Plus the pipeline of acquisitions remains strong, with CNIC already working with most potential targets so they know those companies inside out:

rivaldo
02/3/2021
11:17
Reasonable arguments all round...recently bought into this on the basis that they are buying up profitable business in a safe and growing market sector. Growing at this rate is messy and the trick will be integration, reduction in overheads where their are overlaps but most importantly cross selling. All this will take time, meanwhile they are building a major business to play on the world stage.
diesel
02/3/2021
10:40
I hate moaning but I have to say that I like some other posters, was disappointed by these results. I wanted to see debt being addressed and not increased. I too think paying Libor + 7% is expensive but maybe that is the going rate? (I don't know). I understand that it is fuelling CNIC growth and allowing it to get companies at a good? price and maybe in 1 -3 years time it will pay off big time and CNIC shareholders will do very well. (Also I want to see a net profit, old fashioned thinking). I'll have a look at the annual report and make my decision about next steps. At the moment I feel I'm paying the director's wages (maybe I am being unfair) and I temper that thought when There are many tech companies that are loss making for so long and then boom! I don't want to moan, I decided to buy CNIC 18 months ago, I like the company and their CEO and strategy and I hoped I would have seen a stronger performance by now. Oh well I will review CNIC performance when the annual report comes out and decide then what to do.

Funnily enough CNIC results came out on the same day as Warren Buffet's letter to shareholders. (hxxps://berkshirehathaway.com/letters/2020ltr.pdf) I wish CNIC would communicate like that.
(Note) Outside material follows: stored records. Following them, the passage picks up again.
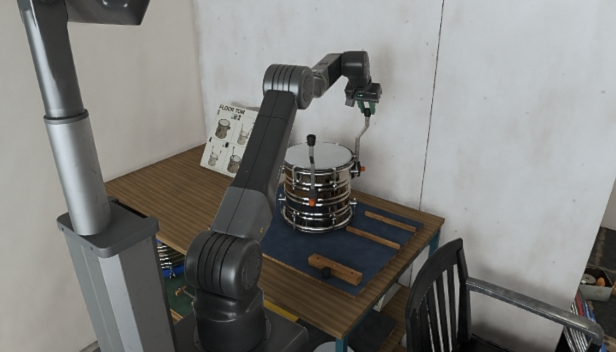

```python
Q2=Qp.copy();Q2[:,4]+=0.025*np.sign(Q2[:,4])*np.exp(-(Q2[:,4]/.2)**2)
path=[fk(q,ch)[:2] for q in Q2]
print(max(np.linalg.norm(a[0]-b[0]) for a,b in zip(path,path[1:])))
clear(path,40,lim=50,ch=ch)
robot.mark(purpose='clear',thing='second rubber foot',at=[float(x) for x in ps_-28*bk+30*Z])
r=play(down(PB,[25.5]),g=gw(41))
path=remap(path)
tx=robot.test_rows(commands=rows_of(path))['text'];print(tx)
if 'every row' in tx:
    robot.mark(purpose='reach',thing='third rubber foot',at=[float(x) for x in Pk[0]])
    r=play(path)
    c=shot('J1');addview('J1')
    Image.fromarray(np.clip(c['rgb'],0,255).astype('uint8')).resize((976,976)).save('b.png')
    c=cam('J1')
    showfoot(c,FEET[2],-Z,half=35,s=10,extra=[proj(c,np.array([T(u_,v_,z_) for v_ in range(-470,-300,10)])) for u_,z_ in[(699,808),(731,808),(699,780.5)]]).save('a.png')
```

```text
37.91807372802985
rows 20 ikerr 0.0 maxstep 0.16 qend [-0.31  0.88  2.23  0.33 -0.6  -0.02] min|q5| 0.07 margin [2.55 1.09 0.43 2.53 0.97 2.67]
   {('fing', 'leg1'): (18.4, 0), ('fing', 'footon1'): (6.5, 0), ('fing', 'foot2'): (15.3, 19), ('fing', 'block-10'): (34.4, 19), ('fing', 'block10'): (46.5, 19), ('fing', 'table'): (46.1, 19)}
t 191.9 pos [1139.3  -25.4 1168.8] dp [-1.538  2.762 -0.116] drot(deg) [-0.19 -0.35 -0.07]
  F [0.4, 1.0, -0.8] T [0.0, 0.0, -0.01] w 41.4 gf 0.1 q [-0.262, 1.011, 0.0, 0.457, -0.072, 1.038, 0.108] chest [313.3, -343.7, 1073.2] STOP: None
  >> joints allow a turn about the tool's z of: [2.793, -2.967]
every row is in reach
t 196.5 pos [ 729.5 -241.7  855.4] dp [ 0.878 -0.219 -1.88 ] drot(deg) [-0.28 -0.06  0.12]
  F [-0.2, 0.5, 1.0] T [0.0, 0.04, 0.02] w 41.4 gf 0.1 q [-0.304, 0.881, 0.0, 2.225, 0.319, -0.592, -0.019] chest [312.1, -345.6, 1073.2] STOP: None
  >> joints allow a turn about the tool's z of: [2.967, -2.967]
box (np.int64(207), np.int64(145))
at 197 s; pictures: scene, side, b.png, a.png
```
Apologies if I am being unfair to CNIC.

d024912
02/3/2021
08:43
Good summary on the respected Techmarketview:



"Monday 01 March 2021
CentralNic scaling rapidly

Full year results from internet domain name and web services provider CentralNic, show the impact of its acquisition-led growth strategy, increasing revenue by 121% in 2020 to $241.2m (FY19 $109.2m). Profitability also grew significantly with adjusted EBITDA up by 71% to $30.6m (FY19 $17.9m). Organic growth was also decent and shows how resilient the “Internet Business” has been to COVID, with revenue increasing by 9% and adjusted EBITDA by 4%.
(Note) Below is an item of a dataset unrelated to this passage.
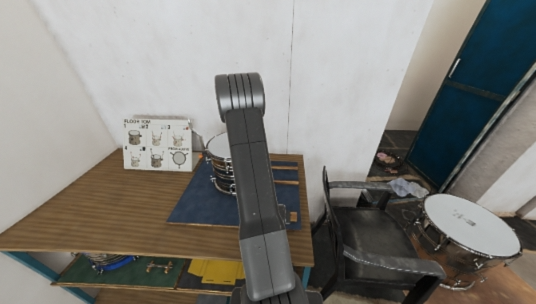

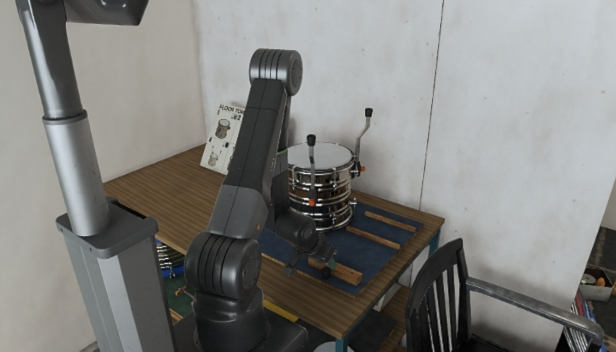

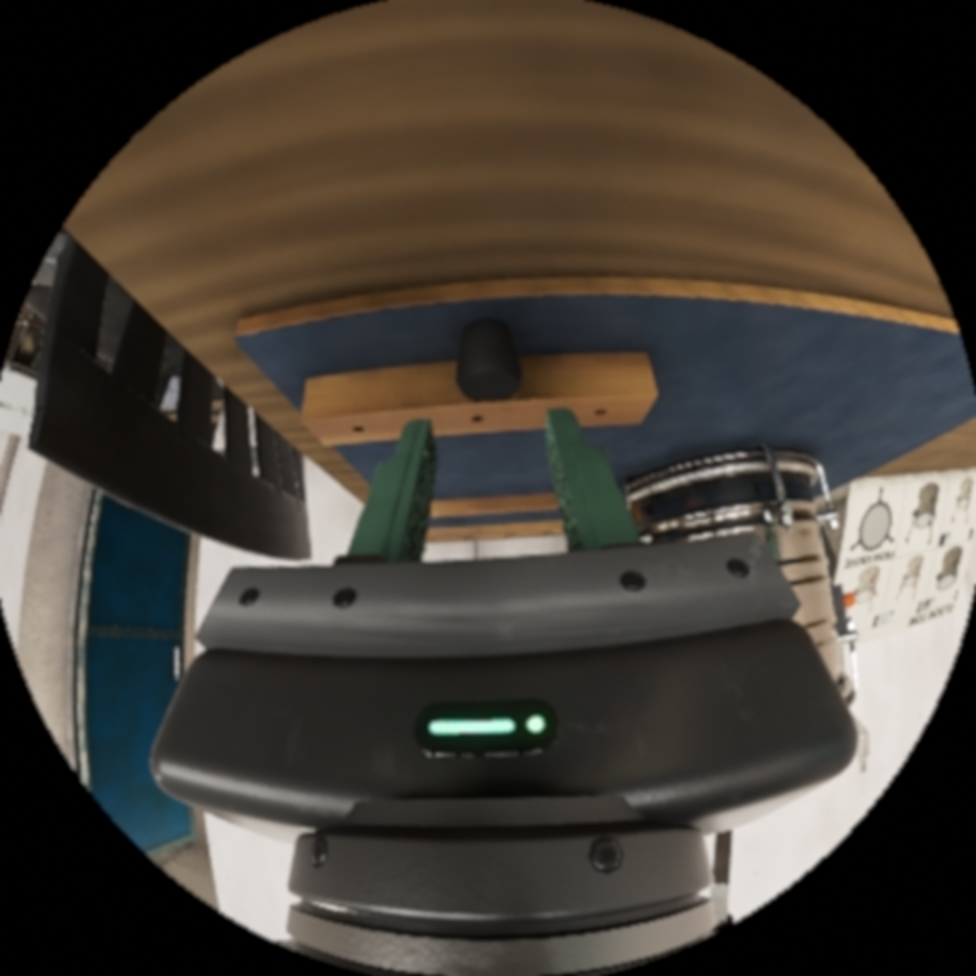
Since its IPO CentralNic has grown aggressively through a series of international acquisitions to become very much a “house of brands” in the domain services space (see here, here and here). The firm has consolidated a number of businesses in a highly fragmented market and now has more than 45m domains using at least one of its platforms (c.13% of domains worldwide). The trick is then to monetise these domains by layering on a diverse range of monetisation services, again bought in via acquisition, such as online marketing tools, advertising or brand protection. The revenue split now between domain name sales and domain name monetisation is roughly 50/50, almost all (99%) recurring.
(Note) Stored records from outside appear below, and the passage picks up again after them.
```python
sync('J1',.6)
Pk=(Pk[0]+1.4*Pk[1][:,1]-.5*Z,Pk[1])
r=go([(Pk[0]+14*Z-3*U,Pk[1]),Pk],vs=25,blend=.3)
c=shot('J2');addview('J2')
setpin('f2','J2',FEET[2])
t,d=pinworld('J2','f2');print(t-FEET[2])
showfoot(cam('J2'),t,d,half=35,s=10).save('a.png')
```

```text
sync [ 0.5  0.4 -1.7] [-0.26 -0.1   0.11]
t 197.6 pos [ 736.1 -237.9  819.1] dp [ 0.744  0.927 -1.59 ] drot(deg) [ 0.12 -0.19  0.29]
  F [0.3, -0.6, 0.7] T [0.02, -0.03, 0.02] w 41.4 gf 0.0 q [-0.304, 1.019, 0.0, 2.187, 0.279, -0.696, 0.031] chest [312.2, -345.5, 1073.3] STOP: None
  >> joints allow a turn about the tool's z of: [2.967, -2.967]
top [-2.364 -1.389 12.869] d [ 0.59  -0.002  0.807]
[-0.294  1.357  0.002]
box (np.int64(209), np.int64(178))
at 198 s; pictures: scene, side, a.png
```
Whilst success requires a healthy pipeline of suitable acquisitions that can be consolidated quickly and at low cost, it also needs the identification of an ever-greater range of services that clients want to buy. CentralNic has identified future revenue streams in areas such as hosting, social marketing, cybersecurity and brand protection and has already started the new year with a couple of significant deals. Here SafeBrands adds online brand protection to the portfolio whist Wando offers expertise in the fields of social marketing, display advertising and search engine marketing (SEM). Given its track record we can expect more deals of this nature in the pipeline."

rivaldo
01/3/2021
22:42
If net debt is manageable - which it easily is given (a) CNIC's very high recurring revenues and (b) the lovely cash flows arising from annual subscriptions paid in advance - then debt should be utilised to grow the business.

Which is why there are likely to be further earnings-enhancing acquisitions soon - because there is still good headroom available for CNIC.

At some point I agree that CNIC will have to pause for breath and prove it can deliver debt reduction from organic cash flows, but that point has not yet been reached.